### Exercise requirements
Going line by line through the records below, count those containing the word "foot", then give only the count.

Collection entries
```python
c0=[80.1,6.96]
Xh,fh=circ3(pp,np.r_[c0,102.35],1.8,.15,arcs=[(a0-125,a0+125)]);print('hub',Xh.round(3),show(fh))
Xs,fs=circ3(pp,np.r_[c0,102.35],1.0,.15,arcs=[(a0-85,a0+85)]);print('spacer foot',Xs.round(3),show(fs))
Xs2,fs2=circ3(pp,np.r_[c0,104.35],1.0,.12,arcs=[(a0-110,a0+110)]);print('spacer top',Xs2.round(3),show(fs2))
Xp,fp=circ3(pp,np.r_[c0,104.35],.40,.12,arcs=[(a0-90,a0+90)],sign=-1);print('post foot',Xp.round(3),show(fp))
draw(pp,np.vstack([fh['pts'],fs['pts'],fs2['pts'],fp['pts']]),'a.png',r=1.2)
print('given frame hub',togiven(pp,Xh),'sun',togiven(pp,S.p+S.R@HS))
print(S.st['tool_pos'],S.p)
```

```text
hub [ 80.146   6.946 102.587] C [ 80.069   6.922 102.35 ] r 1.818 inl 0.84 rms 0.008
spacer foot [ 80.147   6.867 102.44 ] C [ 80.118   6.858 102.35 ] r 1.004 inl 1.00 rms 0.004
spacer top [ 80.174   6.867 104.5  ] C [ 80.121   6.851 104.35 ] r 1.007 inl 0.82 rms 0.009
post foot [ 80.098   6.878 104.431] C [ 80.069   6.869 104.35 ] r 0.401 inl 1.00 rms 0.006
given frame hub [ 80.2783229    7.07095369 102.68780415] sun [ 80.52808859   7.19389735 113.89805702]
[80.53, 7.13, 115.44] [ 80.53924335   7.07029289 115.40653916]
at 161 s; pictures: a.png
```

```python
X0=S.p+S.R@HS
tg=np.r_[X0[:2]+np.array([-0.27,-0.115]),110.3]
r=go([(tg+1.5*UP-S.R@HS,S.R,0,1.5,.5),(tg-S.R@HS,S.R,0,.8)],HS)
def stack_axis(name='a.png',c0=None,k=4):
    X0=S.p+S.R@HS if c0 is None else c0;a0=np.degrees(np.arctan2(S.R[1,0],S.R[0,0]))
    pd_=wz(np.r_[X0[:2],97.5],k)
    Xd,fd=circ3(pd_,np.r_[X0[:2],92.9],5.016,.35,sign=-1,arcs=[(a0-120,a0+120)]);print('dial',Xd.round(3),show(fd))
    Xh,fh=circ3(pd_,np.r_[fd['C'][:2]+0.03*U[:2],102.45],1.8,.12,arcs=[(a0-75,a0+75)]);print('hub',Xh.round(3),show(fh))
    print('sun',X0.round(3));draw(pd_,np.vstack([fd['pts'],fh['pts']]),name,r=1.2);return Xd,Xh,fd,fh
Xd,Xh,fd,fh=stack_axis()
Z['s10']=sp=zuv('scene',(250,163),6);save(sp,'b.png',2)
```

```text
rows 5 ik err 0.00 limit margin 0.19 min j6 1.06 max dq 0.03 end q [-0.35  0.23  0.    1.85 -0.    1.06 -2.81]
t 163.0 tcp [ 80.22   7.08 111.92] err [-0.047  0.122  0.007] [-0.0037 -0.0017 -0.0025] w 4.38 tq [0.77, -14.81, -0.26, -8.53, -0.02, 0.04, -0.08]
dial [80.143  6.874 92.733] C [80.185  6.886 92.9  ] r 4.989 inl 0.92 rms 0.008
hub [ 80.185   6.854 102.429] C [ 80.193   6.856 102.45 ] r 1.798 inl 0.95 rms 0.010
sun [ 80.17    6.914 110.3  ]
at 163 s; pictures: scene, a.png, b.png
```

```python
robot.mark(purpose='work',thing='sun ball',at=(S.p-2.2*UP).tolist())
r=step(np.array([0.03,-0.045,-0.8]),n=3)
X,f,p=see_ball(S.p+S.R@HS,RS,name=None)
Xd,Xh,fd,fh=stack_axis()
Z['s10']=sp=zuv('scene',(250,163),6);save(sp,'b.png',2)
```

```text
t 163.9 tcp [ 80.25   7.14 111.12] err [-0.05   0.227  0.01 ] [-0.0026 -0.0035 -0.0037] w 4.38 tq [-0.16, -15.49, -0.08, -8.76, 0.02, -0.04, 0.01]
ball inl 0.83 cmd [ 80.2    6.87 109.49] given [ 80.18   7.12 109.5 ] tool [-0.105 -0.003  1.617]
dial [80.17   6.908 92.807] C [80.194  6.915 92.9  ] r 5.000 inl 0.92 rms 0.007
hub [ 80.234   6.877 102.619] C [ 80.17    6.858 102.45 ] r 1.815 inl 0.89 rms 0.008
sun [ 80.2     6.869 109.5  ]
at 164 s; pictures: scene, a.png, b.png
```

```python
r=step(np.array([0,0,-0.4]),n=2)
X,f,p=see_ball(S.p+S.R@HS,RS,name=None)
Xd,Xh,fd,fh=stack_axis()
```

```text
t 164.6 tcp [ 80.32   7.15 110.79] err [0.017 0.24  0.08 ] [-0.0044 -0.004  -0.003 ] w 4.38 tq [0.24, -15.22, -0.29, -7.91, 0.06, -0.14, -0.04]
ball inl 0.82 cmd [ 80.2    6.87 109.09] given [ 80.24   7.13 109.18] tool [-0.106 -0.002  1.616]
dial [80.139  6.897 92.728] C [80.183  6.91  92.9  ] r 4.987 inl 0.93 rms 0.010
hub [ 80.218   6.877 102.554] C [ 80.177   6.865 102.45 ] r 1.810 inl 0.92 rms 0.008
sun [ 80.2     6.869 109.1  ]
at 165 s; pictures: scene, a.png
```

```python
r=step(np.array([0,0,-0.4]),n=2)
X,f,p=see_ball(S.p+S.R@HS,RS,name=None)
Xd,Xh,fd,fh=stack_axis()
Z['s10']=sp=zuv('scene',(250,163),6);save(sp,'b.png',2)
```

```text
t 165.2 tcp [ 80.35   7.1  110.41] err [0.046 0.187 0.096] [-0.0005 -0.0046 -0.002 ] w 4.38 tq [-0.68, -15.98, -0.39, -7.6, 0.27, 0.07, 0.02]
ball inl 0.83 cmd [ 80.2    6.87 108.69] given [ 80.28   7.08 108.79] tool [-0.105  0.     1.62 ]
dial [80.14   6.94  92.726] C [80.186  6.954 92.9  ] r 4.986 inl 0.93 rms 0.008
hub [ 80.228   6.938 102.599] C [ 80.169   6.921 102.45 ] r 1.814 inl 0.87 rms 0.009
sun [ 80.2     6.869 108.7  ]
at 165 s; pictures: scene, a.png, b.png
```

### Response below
4